Großauftrag für Schottel: Der Wismarer Schiffsantrieb-Hersteller baut eine 34 Tonnen schwere Nabe für die Turbine eines sogenannten Gezeitenkraftwerks. Das bestätigte das Unternehmen mit Stammsitz in Spay am Rhein (Rheinland-Pfalz) gegenüber der OZ. Die Nabe soll im Sommer 2016 ausgeliefert werden. Anschließend wird die Anlage mit der Bezeichnung AR 1500 vor der schottischen Küste installiert – und dort Strom aus der Meeresströmung produzieren. Auftraggeber des mehrere Millionen Euro schweren Projekts ist der US-amerikanische Rüstungskonzern Lockheed Martin.

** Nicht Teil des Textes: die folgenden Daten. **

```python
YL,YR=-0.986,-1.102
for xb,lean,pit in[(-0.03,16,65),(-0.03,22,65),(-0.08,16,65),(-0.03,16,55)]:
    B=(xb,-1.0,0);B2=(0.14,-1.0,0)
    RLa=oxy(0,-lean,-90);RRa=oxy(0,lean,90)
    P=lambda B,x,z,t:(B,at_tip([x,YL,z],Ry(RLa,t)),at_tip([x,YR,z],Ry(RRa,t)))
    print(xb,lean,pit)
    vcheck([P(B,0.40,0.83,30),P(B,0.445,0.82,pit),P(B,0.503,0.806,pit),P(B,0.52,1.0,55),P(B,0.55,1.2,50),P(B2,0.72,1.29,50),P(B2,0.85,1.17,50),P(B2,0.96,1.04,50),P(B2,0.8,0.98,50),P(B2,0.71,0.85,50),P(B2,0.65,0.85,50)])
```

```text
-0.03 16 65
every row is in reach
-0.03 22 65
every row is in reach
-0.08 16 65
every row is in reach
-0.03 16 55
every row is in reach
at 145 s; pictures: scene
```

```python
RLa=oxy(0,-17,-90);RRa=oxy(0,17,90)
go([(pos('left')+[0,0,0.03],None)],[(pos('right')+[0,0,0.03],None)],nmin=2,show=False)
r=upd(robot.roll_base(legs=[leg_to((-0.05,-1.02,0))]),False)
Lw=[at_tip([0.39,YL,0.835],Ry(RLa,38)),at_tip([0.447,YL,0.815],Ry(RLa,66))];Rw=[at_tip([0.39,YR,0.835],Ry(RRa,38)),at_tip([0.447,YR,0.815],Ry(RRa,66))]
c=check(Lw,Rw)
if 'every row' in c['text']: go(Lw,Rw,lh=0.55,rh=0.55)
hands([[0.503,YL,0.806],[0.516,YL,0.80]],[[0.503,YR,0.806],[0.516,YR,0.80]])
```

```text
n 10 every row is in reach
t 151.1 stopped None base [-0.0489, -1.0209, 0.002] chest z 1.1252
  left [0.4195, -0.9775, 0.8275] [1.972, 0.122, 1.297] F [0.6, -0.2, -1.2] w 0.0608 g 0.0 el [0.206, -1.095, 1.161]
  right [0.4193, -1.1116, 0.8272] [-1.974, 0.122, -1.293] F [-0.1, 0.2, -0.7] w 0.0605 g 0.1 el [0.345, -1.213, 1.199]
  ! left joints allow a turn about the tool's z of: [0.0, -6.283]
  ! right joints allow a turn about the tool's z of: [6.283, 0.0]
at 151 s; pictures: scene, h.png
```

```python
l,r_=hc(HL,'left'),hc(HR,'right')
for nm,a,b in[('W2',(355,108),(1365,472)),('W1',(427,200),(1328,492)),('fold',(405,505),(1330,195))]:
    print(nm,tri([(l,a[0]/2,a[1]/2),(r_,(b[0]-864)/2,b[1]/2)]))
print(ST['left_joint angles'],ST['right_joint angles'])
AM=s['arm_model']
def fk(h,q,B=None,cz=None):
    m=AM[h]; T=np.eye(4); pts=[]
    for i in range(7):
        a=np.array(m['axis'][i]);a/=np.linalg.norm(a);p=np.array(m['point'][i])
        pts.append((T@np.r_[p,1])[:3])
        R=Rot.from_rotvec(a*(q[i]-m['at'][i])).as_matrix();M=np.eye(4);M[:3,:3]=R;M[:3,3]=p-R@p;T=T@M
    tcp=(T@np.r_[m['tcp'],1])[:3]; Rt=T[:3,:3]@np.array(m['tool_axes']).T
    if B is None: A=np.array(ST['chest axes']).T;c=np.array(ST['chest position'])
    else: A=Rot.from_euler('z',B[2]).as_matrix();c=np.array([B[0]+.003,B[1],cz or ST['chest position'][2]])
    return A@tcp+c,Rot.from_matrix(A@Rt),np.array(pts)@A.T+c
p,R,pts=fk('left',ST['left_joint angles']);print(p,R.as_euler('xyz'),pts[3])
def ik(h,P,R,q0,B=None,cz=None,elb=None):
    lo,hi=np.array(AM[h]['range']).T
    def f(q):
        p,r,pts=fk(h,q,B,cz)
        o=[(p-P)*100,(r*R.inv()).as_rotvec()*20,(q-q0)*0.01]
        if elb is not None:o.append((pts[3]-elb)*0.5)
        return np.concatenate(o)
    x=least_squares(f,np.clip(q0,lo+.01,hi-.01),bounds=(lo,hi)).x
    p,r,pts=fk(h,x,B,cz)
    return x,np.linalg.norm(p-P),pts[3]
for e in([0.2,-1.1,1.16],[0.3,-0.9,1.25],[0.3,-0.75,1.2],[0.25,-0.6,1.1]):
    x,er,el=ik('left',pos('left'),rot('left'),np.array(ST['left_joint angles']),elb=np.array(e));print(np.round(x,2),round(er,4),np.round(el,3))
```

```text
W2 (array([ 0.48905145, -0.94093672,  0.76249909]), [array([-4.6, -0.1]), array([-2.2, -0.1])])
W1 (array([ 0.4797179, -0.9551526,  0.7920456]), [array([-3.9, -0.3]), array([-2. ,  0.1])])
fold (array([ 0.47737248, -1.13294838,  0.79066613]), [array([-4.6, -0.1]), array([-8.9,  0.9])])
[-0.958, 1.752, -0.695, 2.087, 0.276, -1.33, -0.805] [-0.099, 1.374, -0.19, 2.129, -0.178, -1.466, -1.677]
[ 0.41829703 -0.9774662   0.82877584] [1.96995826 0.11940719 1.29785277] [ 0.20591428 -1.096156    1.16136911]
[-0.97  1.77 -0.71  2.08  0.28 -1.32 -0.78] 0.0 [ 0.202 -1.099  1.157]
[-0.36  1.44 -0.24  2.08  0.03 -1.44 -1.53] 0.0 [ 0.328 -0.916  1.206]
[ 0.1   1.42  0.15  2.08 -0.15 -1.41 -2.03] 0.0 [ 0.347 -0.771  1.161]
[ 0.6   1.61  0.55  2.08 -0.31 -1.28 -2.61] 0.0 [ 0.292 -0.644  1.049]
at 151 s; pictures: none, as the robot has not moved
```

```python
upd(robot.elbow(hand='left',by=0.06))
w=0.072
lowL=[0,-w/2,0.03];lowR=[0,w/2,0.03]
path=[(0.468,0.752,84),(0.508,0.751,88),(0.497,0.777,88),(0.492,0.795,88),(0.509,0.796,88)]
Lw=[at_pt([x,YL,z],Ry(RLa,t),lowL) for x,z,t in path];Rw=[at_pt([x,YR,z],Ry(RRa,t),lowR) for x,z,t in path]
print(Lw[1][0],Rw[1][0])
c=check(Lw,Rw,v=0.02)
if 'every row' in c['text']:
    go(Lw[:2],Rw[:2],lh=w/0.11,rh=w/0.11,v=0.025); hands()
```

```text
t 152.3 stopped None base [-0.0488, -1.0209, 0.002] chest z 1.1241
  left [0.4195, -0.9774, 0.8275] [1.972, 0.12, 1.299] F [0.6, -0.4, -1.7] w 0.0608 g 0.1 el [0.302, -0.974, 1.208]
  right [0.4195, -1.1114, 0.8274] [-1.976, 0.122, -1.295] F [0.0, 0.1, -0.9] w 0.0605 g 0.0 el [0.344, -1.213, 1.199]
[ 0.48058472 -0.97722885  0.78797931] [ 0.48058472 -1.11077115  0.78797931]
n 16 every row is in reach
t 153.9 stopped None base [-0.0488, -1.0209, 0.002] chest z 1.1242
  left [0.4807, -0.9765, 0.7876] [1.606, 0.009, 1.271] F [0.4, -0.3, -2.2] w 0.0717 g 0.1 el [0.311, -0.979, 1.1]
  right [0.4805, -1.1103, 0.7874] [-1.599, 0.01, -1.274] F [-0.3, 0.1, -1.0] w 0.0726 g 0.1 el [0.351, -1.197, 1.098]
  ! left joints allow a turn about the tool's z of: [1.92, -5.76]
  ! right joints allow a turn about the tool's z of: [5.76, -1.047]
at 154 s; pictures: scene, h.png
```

In der Meerenge Pentland Firth im Norden Schottlands entsteht ab kommendem Jahr das derzeit weltweit größte Gezeitenenergieprojekt mit dem Namen MeyGen. Bis Anfang der 2020-Jahre sollen in der Region Wasserkraftwerke mit einer Gesamtleistung von 398 Megawatt errichtet werden. In der Meerenge herrschen besonders starke Gezeitenströmungen. Das Projekt MeyGen bezeichnet der Geschäftsführer von Schottel Hydro, Niels A. Lange, als „einen wichtigen Schritt für die Gezeitenenergieindustrie“. Und die AR 1500-Turbine bedeute „einen Meilenstein für die Energiegewinnung aus Gezeitenströmungen“.